Ideally it is best to send a sympathy card within the first two weeks after a death.  However, it is always appropriate to send a card at anytime, rather than not send a card at all.

A card sent weeks or months after the loss will still be beneficial and comforting. Support from others usually diminishes within weeks after the funeral; thus, your card may be even more appreciated at a later date.

A handwritten note composed inside an actual sympathy card is most helpful to the family.   A sympathy note can be brief, but heartfelt.  The easiest way to express your sympathy is to be open and honest about how you are feeling.  Recommended elements to include in your sympathy note are as follows:

1.)    Acknowledge the loss, and use the name of the deceased.
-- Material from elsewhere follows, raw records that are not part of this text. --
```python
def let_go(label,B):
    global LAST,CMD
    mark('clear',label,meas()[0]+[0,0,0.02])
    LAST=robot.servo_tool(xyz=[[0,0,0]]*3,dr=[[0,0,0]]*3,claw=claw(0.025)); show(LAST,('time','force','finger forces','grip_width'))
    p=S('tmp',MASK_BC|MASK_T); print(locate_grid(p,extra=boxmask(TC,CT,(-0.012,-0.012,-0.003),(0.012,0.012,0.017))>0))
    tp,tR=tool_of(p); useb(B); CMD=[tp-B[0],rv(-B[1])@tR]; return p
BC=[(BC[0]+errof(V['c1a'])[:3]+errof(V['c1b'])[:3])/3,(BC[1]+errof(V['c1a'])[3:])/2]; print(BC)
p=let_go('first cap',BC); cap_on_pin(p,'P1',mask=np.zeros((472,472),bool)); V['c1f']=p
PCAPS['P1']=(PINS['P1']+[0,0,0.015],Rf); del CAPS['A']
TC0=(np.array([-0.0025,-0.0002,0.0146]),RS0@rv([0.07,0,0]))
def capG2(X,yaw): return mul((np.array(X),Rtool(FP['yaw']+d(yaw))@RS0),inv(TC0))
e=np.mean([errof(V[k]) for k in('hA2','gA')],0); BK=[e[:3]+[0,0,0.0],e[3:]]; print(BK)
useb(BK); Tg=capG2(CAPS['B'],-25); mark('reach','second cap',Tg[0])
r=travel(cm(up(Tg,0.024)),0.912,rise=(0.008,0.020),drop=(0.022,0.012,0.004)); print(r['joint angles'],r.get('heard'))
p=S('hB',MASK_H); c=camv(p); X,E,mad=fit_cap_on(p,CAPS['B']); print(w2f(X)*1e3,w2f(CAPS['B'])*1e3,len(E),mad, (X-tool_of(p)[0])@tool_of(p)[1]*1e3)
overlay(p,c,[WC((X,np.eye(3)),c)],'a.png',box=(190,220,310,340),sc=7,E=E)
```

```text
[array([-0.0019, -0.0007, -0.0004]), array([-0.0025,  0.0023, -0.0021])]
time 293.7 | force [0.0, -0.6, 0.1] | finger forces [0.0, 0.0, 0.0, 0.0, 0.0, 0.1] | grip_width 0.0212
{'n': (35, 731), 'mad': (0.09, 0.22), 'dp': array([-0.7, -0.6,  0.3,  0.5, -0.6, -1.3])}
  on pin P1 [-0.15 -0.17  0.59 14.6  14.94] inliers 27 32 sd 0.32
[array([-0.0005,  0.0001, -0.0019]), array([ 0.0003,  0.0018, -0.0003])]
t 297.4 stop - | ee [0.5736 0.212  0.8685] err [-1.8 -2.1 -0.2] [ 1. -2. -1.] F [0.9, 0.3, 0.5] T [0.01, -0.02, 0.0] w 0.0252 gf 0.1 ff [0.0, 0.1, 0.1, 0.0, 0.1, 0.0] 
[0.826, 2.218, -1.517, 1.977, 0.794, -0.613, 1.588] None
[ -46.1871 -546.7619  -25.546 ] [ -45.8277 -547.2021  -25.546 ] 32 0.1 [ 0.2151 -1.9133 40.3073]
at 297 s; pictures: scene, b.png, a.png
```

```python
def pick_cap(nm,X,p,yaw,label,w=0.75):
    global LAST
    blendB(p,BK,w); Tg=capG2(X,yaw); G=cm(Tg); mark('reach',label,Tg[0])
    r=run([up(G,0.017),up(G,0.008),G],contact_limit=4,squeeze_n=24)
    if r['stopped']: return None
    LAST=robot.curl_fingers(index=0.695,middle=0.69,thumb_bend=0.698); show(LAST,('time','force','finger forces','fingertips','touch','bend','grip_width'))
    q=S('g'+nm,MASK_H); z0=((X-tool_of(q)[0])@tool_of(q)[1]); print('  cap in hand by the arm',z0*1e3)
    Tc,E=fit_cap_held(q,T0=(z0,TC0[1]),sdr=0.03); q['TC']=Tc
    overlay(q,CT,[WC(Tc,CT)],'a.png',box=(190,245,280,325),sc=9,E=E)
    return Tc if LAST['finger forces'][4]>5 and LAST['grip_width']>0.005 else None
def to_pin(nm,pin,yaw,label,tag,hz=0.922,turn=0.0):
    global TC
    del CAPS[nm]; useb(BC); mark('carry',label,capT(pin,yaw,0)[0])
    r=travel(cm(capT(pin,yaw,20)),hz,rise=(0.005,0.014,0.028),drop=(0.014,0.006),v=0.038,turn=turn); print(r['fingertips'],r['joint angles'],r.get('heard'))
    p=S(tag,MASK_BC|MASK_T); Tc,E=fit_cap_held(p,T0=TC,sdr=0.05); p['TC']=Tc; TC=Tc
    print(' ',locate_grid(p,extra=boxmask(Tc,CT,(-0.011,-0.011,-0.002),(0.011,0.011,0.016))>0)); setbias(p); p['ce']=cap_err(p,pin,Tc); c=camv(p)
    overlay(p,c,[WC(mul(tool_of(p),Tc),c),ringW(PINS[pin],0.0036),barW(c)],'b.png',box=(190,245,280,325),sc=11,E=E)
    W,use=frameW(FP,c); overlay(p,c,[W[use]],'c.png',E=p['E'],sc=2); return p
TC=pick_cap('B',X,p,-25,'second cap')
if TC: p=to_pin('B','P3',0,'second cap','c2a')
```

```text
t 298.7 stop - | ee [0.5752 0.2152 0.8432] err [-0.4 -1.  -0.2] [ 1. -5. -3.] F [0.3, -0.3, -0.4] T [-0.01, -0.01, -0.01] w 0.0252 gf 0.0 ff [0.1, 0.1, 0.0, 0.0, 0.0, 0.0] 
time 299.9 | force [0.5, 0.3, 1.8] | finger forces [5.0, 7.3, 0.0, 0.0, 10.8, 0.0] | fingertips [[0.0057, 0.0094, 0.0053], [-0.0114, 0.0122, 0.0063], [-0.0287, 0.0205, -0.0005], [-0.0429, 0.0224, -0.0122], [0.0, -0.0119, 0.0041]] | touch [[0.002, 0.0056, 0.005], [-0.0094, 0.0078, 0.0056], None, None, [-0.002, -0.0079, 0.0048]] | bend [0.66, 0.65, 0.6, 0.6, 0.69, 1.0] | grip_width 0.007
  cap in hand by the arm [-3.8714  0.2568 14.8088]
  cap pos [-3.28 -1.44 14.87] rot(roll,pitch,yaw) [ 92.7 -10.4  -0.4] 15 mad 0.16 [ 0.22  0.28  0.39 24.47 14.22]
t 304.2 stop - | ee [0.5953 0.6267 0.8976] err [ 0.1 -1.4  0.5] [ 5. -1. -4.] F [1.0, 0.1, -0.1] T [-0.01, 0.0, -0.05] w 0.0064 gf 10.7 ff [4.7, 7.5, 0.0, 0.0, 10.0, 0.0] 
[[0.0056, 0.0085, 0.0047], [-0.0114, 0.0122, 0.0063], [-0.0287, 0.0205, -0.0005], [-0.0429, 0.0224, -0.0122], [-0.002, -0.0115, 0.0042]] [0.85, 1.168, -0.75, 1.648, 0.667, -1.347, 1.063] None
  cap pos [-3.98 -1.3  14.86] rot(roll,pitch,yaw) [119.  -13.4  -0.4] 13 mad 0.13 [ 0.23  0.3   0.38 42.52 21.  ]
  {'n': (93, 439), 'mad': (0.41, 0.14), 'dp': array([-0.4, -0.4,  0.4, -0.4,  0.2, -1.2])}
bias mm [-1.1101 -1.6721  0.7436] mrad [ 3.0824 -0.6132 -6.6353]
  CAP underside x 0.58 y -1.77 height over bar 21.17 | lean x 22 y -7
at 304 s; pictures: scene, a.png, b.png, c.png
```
2.)    Express your sympathy.

3.)    Note special qualities or favorite memories about the deceased.

4.)    End the note with some encouraging words.

Please note that it is not unusual if the bereaved does not acknowledge your card.  The person may be thinking about other things or may not know how to respond to you. Nonetheless, you have accomplished a caring gesture by expressing your sympathy.  Remember, it is never too late to send a sympathy card.